Biosensor based on 3D graphene-supported Fe3O4 quantum dots as biomimetic enzyme for in situ detection of H2O2 released from living cells

Abstract

Real-time detection of hydrogen peroxide (H2O2) released from living cells has become important to study biological phenomena and oxidative stress-related diseases. However, selective detection and accurate in situ monitor of H2O2 in living cells is still a huge challenge because of its low concentration, large diffusivity and high reactivity. A biomimetic enzyme, ultrasmall Fe3O4 decorated on three-dimensional graphene nanocomposites (Fe3O4/3DG NCs), were prepared through in-situ growth of Fe3O4 quantum dots (QDs) with the size of 5–7nm on porous 3DG networks via a facile hydrothermal method, in which Fe3O4 QDs can possess intrinsic peroxidase-like activity to efficiently catalyze the electrochemical reduction of H2O2 while the highly porous 3DG networks offer large surface area and high conductivity.

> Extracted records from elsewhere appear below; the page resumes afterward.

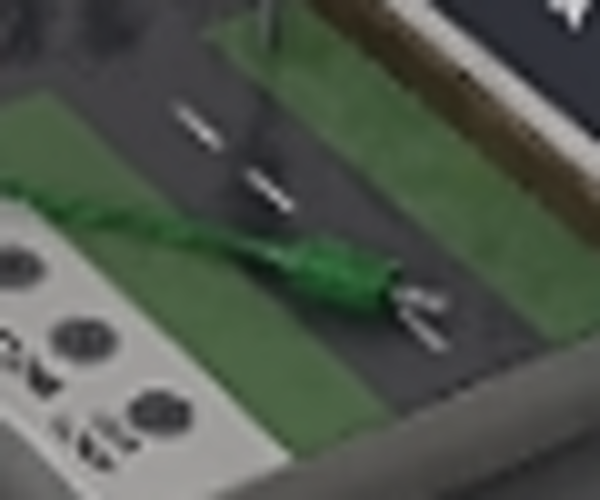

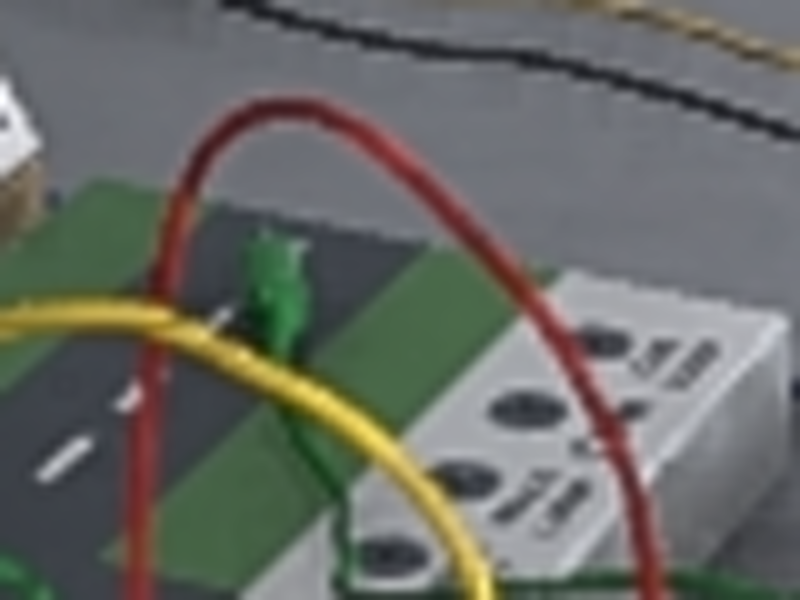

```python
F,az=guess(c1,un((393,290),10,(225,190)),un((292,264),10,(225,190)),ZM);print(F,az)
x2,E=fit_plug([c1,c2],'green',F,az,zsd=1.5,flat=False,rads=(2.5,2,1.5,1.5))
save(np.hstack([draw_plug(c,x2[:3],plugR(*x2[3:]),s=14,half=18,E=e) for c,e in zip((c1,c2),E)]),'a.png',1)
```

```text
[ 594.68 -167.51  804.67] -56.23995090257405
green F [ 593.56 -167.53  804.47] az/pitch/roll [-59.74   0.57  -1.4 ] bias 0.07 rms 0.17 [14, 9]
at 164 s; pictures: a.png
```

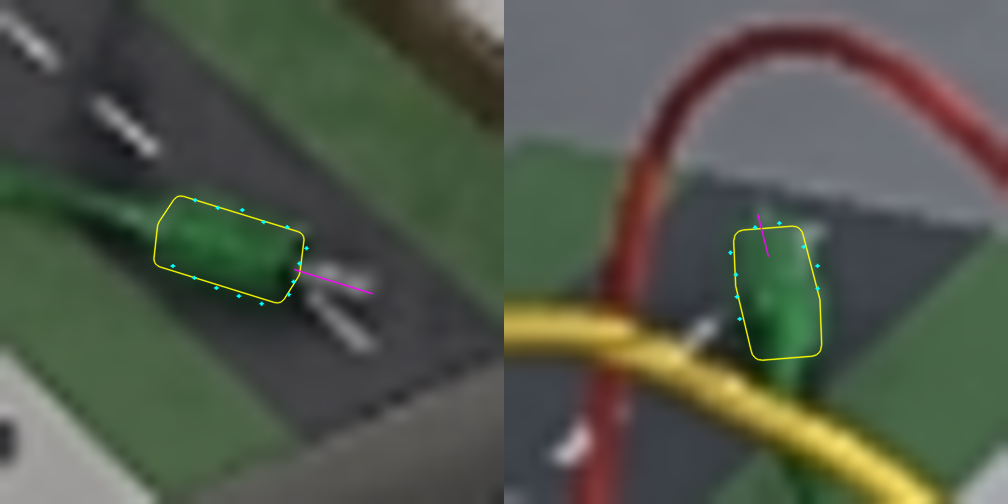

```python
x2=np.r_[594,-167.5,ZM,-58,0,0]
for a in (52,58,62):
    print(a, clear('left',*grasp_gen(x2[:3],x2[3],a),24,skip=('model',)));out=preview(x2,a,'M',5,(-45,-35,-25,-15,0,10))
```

Electrochemical measurement results show that Fe3O4/3DG NCs exhibit excellent catalytic activity toward H2O2 with high selectivity and sensitivity (274.15mAM−1cm−2), low detection limit (∼78nM), fast response (2.8s) and outstanding reproducibility. This enzyme-free biosensor was further successfully used to in situ detect H2O2 released from living cells by controlling cell numbers and stimulation drug dose, showing significant potentially useful for us to understand the critical pathological process of cancer cells.